Ortberg, who has been on the job for just six weeks, announced Temporary layoffs this week of tens of thousands of Boeing staff, including managers and executives, following a hiring freeze and other cost-cutting measures announced this week.
“In mediation with the union this week, we continued our good faith efforts to engage the union bargaining committee in meaningful negotiations to address the feedback we heard from our group,” Ortberg said in a memo to staff Friday. .
“While we are disappointed that the discussions did not lead to more progress, we remain very committed to reaching an agreement as soon as possible that recognizes the hard work of our employees and ends the work stoppage in the Pacific Northwest,” Ortberg wrote.
The strike, which involves Boeing engineers in the Seattle, Oregon area and a few other locations, is just the latest in a series of labor battles in recent years involving actors, auto workers, longshoremen and airline employees, who have win. increases after strikes or threats of strikes.
The Biden administration encouraged Boeing and the union to reach an agreement.
“I think both parties want to reach a resolution here, and I hope they see a resolution that makes sense for employees and works for a company that really has to find its way forward on so many fronts.” , Transportation Secretary Pete Buttigieg told CNBC’s “Squawk Box” on Thursday.
Tight labor market
Boeing faces a tight labor market. During the last strike, in 2008, which lasted less than two months, the company was in better financial shape and there was less competition for work in the area.
A Boeing supplier told CNBC that laying off or laying off workers would cause problems for months afterward because it takes so much time to train staff in such technical and detailed work.
During the pandemic, Boeing and its suppliers laid off thousands of workers.
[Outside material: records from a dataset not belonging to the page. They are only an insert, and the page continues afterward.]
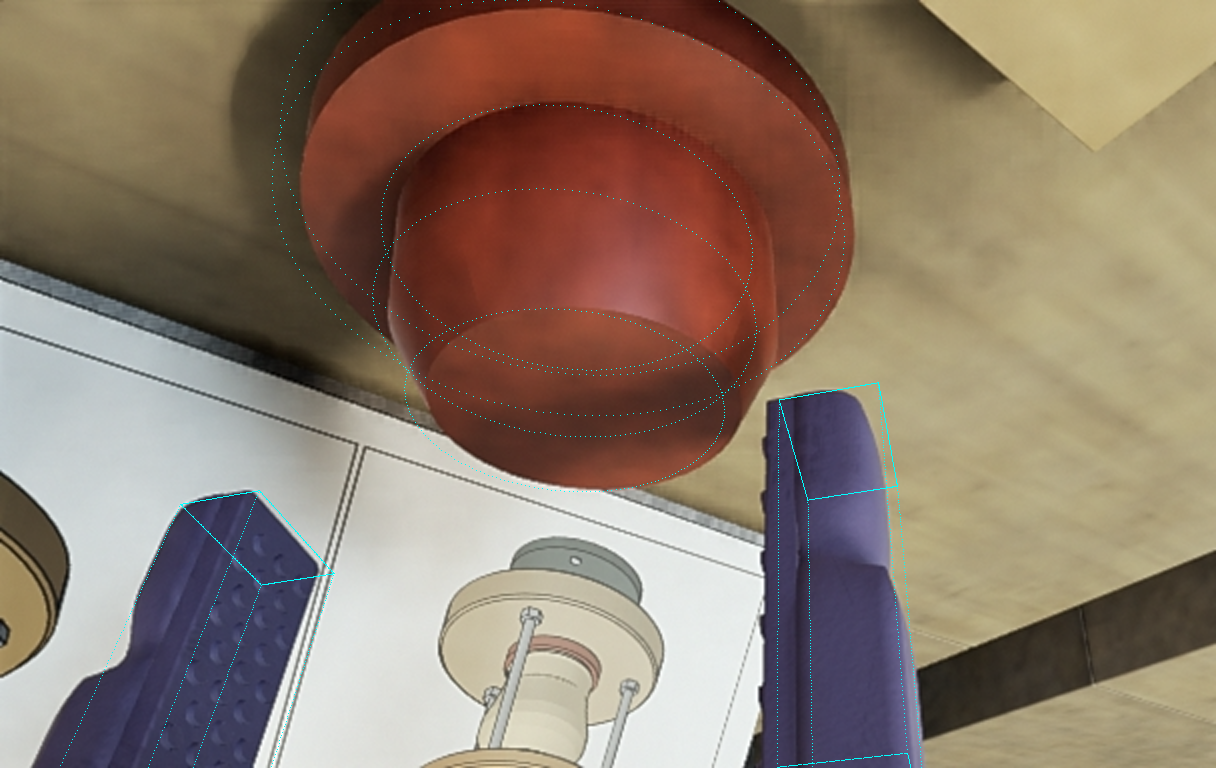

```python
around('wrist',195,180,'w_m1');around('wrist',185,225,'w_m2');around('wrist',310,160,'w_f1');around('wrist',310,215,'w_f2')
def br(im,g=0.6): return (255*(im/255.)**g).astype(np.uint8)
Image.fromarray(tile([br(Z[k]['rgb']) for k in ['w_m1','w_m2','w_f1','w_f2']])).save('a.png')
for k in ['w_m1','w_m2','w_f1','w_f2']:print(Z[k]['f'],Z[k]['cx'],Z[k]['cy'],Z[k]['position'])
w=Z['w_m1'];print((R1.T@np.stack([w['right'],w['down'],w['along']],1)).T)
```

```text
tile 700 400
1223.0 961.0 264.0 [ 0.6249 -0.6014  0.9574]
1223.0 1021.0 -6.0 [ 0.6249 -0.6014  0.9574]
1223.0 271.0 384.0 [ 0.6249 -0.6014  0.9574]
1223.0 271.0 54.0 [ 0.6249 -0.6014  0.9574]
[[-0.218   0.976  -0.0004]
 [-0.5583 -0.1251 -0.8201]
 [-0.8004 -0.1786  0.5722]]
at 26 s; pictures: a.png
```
Since then, they have struggled to hire and train workers in time for a resurgence in air travel and aircraft demand.
“You’re in an environment where it’s difficult to get skilled, technical labor right now, particularly in aerospace and defense,” Bank of America’s Epstein said. “So what do you do to not only retain them but attract them? If they really want a pension, maybe that gives you a competitive advantage over people trying to attract talent.”